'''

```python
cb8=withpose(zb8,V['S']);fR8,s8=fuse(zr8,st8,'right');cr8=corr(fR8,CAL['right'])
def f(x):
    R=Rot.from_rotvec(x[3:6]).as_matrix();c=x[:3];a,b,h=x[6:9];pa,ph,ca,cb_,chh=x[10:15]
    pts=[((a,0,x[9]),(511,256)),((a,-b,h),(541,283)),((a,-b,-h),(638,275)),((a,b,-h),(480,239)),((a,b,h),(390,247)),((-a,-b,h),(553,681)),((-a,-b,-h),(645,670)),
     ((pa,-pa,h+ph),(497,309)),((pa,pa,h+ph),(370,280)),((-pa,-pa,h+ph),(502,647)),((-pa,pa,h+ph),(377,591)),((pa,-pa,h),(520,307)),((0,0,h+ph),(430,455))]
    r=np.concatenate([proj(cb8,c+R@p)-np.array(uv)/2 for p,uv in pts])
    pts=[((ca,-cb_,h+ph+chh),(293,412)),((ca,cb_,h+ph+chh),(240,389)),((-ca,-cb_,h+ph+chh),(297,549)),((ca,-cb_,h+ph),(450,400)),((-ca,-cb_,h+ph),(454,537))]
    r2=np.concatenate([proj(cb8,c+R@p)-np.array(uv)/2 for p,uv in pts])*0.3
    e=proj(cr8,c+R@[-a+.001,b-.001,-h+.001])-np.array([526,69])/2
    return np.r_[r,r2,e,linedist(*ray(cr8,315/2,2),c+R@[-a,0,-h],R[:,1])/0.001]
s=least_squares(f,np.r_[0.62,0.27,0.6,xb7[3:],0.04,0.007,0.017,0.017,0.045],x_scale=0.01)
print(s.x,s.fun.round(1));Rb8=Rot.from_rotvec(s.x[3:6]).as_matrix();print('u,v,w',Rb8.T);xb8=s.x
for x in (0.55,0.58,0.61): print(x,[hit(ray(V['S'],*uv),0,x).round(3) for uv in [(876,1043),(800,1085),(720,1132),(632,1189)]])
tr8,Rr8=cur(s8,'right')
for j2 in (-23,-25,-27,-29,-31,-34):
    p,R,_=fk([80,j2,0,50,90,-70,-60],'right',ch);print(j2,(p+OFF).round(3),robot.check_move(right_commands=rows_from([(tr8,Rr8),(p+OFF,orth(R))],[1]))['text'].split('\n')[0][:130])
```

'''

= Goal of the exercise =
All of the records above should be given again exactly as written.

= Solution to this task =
```python
cb8=withpose(zb8,V['S']);fR8,s8=fuse(zr8,st8,'right');cr8=corr(fR8,CAL['right'])
def f(x):
    R=Rot.from_rotvec(x[3:6]).as_matrix();c=x[:3];a,b,h=x[6:9];pa,ph,ca,cb_,chh=x[10:15]
    pts=[((a,0,x[9]),(511,256)),((a,-b,h),(541,283)),((a,-b,-h),(638,275)),((a,b,-h),(480,239)),((a,b,h),(390,247)),((-a,-b,h),(553,681)),((-a,-b,-h),(645,670)),
     ((pa,-pa,h+ph),(497,309)),((pa,pa,h+ph),(370,280)),((-pa,-pa,h+ph),(502,647)),((-pa,pa,h+ph),(377,591)),((pa,-pa,h),(520,307)),((0,0,h+ph),(430,455))]
    r=np.concatenate([proj(cb8,c+R@p)-np.array(uv)/2 for p,uv in pts])
    pts=[((ca,-cb_,h+ph+chh),(293,412)),((ca,cb_,h+ph+chh),(240,389)),((-ca,-cb_,h+ph+chh),(297,549)),((ca,-cb_,h+ph),(450,400)),((-ca,-cb_,h+ph),(454,537))]
    r2=np.concatenate([proj(cb8,c+R@p)-np.array(uv)/2 for p,uv in pts])*0.3
    e=proj(cr8,c+R@[-a+.001,b-.001,-h+.001])-np.array([526,69])/2
    return np.r_[r,r2,e,linedist(*ray(cr8,315/2,2),c+R@[-a,0,-h],R[:,1])/0.001]
s=least_squares(f,np.r_[0.62,0.27,0.6,xb7[3:],0.04,0.007,0.017,0.017,0.045],x_scale=0.01)
print(s.x,s.fun.round(1));Rb8=Rot.from_rotvec(s.x[3:6]).as_matrix();print('u,v,w',Rb8.T);xb8=s.x
for x in (0.55,0.58,0.61): print(x,[hit(ray(V['S'],*uv),0,x).round(3) for uv in [(876,1043),(800,1085),(720,1132),(632,1189)]])
tr8,Rr8=cur(s8,'right')
for j2 in (-23,-25,-27,-29,-31,-34):
    p,R,_=fk([80,j2,0,50,90,-70,-60],'right',ch);print(j2,(p+OFF).round(3),robot.check_move(right_commands=rows_from([(tr8,Rr8),(p+OFF,orth(R))],[1]))['text'].split('\n')[0][:130])
```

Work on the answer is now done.